I have been reading a lot of material on different CMS sites (TextPattern, WordPress, LightCMS, CushyCMS, etc) and am trying to find what is right for me. I did the installation of TextPattern on my site and inspected all the files, and basically, I just feel really lost. What I want to be able to do is:
- Build a site like a normally would: start from scratch, design in Illustrator, write all my HTML5 and CSS3 in Coda… the things that I love most about my job and the reason why I love design / development
- Install a CMS to the root directory and upload all my files
- Designate specific areas in my markup that are editable / update-able by a client
So far, my impressions of TextPattern make me feel very boxed in. I am extremely organized and would like to maintain a consistent file structure.
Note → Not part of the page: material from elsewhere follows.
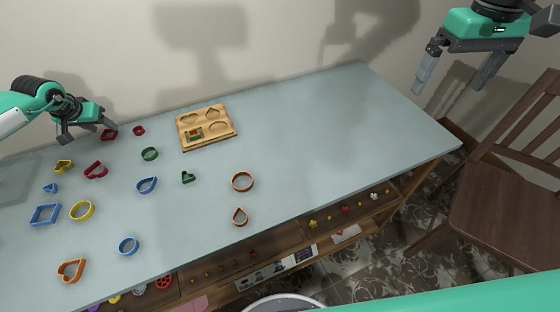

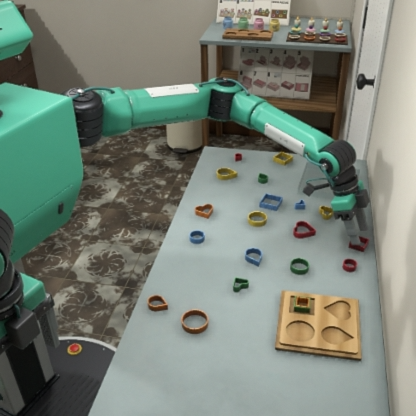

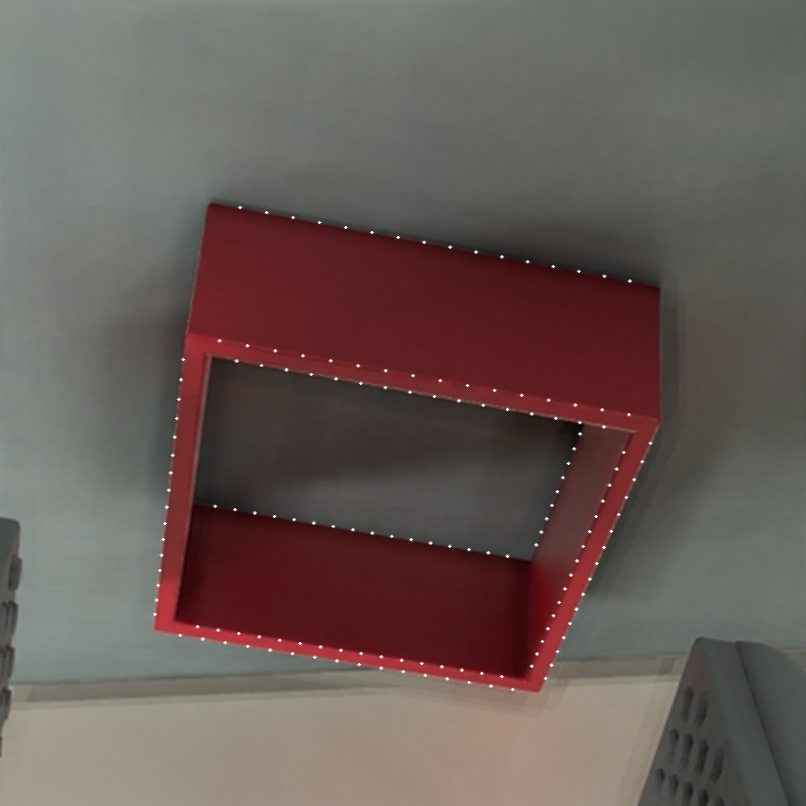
When using css I usually have a master.css that uses @import to bring in my reset.css, grid.css, styles.css, and any font embedding I may be using. I cannot seem to find where any of these css files are in my textpattern directory. I see several css.php files, and a textpattern.css, but what is in textpattern.css doesn’t seem to be what is displayed when looking in the ‘styles’ tab when signed into TextPattern.
I really considered myself a technically savy person until I started trying to figure out CMS. Can someone help me understand if any of this is right for me? Is it possible to have complete freedom when it comes to design and markup? I do not want any additional code in my markup that shouldn’t be there.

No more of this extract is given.